Da quattro anni a questa parte, complice il fatto di lavorare come freelance e di non dover quindi incastrare ferie, turni di copertura dell’ufficio e compagnia bella, appena finisce l’asilo mi trasferisco baracca e burattine al mare dai miei, nella ridente cittadina che qui chiameremo Marina di Mai Più. Marina di Mai Più è un po’ il Bronx del litorale laziale, sulla reale balneabilità delle cui acque aleggia da più o meno trent’anni il più fitto mistero, nonché la località di villeggiatura con la maggiore concentrazione al mondo di pizzerie al taglio pro capite. È inoltre tappa ambitissima (da tutto esaurito) dei sensazionali tour estivi di vere e proprie perle della discografia italiana, da er Piotta a Valerio Scanu alla cover band dei Modà (ebbene sì: per quanto i più ritengano già assurda la sola esistenza dei Modà, il dato di fatto ancora più incredibile è che ne esista anche una band clone, con tanto di frontman col giubbotto di pelle anche ad agosto).

Le mie figlie impazziscono per i ritmi approssimativi, da immenso cortile di casermone popolare, dell’esistenza che conduciamo qui, per queste case del mare, con le porte sempre aperte, in cui sono tutti amici e ci si chiama a gran voce dai balconi ignorando la presenza dei citofoni. E vi dirò, questo luogo improbabile, dove i bambini sulla spiaggia pescano usando come esca brandelli di prosciutto cotto (ve l’accennavo prima la questione della balneabilità, no? Poveri animali, bisogna capirli, è il principio dell’adattamento) è caro anche e soprattutto a me, perché ci sono cresciuta e ogni volta che ci rimetto piede mi tornano alla mente ricordi meravigliosi, vividissimi, belli come solo i ricordi di bambino sanno essere.

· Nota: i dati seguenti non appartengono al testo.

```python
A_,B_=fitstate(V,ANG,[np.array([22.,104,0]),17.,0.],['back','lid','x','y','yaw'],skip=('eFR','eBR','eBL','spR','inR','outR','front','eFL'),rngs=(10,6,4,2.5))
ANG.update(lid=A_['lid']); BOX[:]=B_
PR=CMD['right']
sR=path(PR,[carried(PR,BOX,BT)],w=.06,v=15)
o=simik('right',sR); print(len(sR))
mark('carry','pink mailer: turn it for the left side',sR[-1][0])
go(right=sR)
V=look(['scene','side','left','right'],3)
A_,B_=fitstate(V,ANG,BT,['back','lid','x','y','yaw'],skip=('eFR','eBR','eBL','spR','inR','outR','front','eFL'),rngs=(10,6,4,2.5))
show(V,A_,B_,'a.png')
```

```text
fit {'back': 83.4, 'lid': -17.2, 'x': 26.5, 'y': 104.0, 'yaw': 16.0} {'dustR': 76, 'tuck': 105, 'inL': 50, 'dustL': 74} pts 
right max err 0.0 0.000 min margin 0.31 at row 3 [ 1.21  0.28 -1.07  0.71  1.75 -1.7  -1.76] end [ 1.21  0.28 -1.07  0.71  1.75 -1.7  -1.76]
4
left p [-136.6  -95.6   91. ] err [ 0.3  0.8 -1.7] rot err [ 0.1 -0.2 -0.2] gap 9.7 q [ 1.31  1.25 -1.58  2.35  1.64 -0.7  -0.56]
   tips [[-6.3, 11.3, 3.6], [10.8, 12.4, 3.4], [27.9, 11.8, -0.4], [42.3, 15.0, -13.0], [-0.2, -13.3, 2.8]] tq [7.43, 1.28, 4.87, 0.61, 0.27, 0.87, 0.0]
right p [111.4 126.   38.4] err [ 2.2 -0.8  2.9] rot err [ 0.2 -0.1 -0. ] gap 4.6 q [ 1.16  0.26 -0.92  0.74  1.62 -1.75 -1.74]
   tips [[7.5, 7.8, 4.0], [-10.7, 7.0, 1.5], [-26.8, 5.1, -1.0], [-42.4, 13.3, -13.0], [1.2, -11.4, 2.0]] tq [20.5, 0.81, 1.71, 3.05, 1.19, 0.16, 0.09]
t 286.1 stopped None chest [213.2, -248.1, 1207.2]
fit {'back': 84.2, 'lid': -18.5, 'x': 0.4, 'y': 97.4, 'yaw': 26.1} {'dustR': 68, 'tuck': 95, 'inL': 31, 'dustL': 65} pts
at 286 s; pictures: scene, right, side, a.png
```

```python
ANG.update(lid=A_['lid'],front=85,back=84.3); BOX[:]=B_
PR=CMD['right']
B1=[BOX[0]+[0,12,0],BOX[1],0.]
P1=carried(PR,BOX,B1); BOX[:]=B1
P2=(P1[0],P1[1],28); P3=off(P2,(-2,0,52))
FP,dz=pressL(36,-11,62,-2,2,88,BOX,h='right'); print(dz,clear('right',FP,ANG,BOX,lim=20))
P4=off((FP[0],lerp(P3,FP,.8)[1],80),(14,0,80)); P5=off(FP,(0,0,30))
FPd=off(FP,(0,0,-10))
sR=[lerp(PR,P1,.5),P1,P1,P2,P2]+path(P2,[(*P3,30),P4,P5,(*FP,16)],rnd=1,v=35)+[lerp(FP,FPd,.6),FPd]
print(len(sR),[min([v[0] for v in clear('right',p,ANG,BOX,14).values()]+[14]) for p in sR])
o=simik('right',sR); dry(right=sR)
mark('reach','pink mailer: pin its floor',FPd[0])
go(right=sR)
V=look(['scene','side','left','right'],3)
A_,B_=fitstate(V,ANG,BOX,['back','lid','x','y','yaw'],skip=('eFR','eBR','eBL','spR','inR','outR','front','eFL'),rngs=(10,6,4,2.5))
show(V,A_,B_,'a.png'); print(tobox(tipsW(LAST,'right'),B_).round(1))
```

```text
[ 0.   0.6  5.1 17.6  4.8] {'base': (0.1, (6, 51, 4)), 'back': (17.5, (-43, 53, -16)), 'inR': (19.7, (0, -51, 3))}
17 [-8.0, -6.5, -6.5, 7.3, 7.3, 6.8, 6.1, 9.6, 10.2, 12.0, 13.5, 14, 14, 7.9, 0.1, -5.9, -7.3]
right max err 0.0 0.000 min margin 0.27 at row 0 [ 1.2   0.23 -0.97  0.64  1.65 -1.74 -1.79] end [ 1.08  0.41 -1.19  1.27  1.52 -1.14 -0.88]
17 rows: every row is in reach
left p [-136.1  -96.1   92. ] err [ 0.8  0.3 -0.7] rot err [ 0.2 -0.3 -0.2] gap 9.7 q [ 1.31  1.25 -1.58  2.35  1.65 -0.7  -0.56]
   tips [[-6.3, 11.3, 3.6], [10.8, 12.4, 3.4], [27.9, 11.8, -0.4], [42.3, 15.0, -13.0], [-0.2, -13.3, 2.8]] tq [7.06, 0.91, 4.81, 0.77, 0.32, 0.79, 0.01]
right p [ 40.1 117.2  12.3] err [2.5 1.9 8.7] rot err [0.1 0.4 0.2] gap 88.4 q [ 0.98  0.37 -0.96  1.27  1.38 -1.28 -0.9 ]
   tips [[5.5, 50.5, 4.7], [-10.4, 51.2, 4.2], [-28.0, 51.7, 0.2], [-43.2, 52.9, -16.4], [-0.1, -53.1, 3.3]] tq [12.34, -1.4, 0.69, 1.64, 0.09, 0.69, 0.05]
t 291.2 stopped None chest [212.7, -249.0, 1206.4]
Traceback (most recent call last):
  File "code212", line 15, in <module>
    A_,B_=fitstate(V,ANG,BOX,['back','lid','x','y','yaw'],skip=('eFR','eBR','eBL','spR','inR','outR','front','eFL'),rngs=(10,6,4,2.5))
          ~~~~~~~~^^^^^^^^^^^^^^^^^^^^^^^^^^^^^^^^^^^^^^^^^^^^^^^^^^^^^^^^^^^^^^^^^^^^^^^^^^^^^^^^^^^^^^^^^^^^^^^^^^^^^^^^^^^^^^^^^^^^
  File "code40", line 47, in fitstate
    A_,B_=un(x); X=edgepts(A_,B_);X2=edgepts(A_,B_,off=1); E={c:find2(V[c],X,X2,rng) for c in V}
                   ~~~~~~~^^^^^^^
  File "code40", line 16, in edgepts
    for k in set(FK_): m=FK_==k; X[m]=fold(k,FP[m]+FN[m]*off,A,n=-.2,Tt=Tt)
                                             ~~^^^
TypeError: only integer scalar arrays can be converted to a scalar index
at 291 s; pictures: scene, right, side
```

Da quattro anni a questa parte, sempre perché sono una freelance, il caso vuole che l’estate, oltre che la stagione dell’amarcord, sia anche in proporzione il periodo dell’anno in cui lavoro di più. Un po’ dipende dai soliti fattori “strutturali” del lavoro in proprio che tutti citano (necessità di coltivare il proprio parco clienti, bisogno di monetizzare in vista dei periodi di magra perché non puoi contare su un’entrata fissa mensile sempre identica a se stessa e così via), un po’ in fin dei conti forse anche dalla mia specializzazione: come sapete, io traduco prevalentemente testi giornalistici e accademici di politica internazionale, e ora non saprei dirvi esattamente il perché ma avete presente quel luogo comune per cui si dice che col caldo la gente dà fuori di testa e aumentano i casi di cronaca nera? Ecco, nelle relazioni internazionali funziona più o meno allo stesso modo. Così, giusto per farvi qualche esempio, nell’estate 2012 la Siria – già dilaniata da oltre un anno da un violento conflitto civile che ha fatto parlare molti addirittura di genocidio – è arrivata a un passo dalla guerra con la Turchia; nell’estate del 2013 c’è stato il golpe militare in Egitto con la cacciata del presidente Morsi e la conseguente caccia alle streghe ai danni dei Fratelli Musulmani; l’anno scorso sicuramente ricorderete i bombardamenti pressoché quotidiani che hanno accompagnato il riacutizzarsi delle tensioni tra Hamas e Israele in quel terribile e interminabile luglio di morte; quest’anno vabbè, vi dico una parola sola, anzi due: “Grecia” da una parte e “migranti” dall’altra.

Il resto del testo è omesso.